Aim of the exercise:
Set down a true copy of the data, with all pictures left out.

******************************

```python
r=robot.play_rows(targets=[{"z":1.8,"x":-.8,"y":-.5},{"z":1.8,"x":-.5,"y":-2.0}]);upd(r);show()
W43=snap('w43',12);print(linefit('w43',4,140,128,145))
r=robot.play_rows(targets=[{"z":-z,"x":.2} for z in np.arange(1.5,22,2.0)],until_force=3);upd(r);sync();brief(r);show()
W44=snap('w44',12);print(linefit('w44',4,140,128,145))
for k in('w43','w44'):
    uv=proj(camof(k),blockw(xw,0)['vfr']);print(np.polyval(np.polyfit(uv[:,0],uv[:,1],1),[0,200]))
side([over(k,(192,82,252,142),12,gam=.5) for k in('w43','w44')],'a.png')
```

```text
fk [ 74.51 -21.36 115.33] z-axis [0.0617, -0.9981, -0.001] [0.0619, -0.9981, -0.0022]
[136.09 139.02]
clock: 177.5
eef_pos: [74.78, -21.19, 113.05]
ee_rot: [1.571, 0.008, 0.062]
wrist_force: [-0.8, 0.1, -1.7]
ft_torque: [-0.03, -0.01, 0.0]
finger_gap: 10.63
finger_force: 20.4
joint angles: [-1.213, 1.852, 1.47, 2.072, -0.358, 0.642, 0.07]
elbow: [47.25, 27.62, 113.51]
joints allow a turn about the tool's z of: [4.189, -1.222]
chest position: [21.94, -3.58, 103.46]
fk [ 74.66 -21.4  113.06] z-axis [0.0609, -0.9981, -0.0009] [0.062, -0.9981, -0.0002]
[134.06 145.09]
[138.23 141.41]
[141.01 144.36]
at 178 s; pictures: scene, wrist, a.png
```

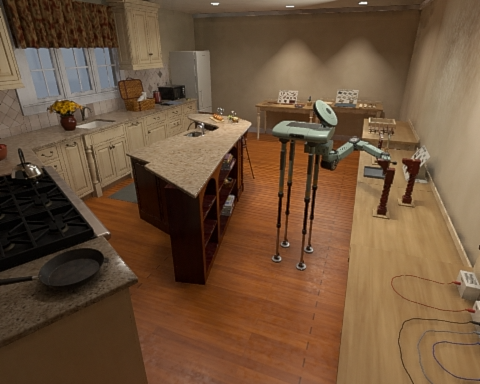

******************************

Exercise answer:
```python
r=robot.play_rows(targets=[{"z":1.8,"x":-.8,"y":-.5},{"z":1.8,"x":-.5,"y":-2.0}]);upd(r);show()
W43=snap('w43',12);print(linefit('w43',4,140,128,145))
r=robot.play_rows(targets=[{"z":-z,"x":.2} for z in np.arange(1.5,22,2.0)],until_force=3);upd(r);sync();brief(r);show()
W44=snap('w44',12);print(linefit('w44',4,140,128,145))
for k in('w43','w44'):
    uv=proj(camof(k),blockw(xw,0)['vfr']);print(np.polyval(np.polyfit(uv[:,0],uv[:,1],1),[0,200]))
side([over(k,(192,82,252,142),12,gam=.5) for k in('w43','w44')],'a.png')
```

```text
fk [ 74.51 -21.36 115.33] z-axis [0.0617, -0.9981, -0.001] [0.0619, -0.9981, -0.0022]
[136.09 139.02]
clock: 177.5
eef_pos: [74.78, -21.19, 113.05]
ee_rot: [1.571, 0.008, 0.062]
wrist_force: [-0.8, 0.1, -1.7]
ft_torque: [-0.03, -0.01, 0.0]
finger_gap: 10.63
finger_force: 20.4
joint angles: [-1.213, 1.852, 1.47, 2.072, -0.358, 0.642, 0.07]
elbow: [47.25, 27.62, 113.51]
joints allow a turn about the tool's z of: [4.189, -1.222]
chest position: [21.94, -3.58, 103.46]
fk [ 74.66 -21.4  113.06] z-axis [0.0609, -0.9981, -0.0009] [0.062, -0.9981, -0.0002]
[134.06 145.09]
[138.23 141.41]
[141.01 144.36]
at 178 s; pictures: scene, wrist, a.png
```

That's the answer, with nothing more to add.